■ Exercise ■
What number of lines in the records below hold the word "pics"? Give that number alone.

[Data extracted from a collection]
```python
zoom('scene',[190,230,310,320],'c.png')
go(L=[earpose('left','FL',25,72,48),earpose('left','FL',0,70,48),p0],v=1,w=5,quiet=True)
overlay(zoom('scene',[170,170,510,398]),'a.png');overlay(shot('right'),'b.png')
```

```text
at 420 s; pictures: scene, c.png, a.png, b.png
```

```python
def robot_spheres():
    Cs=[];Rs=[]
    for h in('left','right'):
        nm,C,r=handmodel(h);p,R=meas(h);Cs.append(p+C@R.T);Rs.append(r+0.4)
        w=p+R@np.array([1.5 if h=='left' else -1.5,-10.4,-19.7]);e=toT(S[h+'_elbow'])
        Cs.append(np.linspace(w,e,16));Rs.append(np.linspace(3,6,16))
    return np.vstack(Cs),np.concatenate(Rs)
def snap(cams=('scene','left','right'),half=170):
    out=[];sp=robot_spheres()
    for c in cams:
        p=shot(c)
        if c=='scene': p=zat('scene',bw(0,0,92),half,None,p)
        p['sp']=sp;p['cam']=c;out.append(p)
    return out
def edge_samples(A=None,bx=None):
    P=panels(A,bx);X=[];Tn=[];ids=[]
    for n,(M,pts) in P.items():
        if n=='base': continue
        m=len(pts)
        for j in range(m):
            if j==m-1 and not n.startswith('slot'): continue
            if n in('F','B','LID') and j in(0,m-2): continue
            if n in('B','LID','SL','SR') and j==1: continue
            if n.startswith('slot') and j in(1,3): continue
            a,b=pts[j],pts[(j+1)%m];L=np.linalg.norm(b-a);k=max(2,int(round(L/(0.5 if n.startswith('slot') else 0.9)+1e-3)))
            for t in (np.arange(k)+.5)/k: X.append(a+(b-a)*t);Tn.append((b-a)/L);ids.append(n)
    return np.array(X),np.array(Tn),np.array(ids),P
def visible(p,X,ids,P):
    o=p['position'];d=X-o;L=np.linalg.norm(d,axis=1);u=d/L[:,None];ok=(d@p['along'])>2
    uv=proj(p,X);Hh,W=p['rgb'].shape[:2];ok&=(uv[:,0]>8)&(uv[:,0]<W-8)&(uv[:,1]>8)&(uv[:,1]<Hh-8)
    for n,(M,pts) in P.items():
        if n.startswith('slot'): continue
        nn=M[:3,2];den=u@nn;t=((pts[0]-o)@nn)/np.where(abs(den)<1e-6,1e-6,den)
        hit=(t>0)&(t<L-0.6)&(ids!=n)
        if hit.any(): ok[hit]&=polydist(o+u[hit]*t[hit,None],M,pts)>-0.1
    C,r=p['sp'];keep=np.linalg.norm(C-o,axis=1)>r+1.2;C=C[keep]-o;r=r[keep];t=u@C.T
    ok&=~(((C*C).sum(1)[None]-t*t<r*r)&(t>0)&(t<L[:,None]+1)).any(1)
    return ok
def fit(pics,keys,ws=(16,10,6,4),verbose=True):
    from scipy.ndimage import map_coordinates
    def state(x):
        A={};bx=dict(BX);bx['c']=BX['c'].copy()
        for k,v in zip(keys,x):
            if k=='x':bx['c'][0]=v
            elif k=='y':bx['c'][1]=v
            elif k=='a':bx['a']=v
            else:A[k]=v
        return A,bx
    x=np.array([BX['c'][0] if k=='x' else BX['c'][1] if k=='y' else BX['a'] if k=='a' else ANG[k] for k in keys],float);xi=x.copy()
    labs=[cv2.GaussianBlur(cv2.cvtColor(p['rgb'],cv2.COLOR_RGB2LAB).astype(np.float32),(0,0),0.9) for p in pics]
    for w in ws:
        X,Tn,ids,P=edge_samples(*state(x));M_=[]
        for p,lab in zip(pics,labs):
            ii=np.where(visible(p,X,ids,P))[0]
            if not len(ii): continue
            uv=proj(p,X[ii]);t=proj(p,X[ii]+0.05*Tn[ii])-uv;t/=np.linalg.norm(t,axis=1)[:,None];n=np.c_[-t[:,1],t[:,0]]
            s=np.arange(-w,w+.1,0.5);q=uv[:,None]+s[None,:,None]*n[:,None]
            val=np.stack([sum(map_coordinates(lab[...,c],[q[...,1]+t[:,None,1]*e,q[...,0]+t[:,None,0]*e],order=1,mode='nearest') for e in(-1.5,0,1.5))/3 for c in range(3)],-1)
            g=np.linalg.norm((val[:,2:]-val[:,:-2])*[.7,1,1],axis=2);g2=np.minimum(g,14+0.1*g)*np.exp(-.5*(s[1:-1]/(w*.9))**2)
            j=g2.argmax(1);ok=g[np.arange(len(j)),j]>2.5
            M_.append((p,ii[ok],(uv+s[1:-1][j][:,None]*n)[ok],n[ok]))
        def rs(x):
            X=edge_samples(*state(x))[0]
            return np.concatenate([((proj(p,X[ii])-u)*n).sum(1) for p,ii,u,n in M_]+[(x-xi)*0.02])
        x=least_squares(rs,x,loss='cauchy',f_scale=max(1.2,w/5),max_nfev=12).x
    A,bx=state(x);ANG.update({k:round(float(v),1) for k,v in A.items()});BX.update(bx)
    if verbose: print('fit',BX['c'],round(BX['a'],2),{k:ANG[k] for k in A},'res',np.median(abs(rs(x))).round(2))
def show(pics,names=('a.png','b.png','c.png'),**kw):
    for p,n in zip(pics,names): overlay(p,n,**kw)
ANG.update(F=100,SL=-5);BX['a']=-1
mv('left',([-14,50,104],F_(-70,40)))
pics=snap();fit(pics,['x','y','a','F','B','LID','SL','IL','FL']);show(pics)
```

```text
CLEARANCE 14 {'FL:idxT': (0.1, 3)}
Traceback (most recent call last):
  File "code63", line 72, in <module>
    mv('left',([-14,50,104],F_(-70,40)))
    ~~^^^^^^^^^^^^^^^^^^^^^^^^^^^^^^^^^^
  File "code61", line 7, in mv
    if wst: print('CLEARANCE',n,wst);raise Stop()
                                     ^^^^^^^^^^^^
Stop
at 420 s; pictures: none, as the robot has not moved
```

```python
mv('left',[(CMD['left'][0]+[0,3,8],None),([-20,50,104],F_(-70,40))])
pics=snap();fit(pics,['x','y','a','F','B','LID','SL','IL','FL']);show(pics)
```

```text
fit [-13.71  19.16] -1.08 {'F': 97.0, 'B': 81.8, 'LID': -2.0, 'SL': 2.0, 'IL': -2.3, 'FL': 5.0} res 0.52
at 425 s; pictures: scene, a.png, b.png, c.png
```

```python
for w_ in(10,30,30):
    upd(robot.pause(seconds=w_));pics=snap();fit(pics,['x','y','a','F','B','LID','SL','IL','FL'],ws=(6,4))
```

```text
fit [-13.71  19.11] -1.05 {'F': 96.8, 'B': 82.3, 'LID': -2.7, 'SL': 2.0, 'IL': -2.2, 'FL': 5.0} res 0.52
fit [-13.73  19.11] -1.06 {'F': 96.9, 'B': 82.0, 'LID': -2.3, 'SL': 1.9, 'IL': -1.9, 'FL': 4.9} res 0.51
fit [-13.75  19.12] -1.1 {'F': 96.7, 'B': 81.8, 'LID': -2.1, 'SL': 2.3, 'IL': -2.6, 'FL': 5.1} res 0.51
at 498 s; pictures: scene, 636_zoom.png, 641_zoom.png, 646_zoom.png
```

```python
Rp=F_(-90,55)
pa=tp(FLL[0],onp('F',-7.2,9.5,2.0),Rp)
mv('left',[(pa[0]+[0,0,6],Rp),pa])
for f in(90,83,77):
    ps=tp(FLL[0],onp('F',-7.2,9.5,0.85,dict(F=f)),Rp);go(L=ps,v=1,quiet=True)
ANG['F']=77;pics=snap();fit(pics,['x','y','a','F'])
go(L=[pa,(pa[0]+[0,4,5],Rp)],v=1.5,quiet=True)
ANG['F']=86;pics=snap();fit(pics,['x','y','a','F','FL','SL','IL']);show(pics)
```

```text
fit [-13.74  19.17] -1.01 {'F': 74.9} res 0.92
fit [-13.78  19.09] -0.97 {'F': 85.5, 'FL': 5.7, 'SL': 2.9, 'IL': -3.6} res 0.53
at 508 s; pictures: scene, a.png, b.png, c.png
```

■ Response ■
10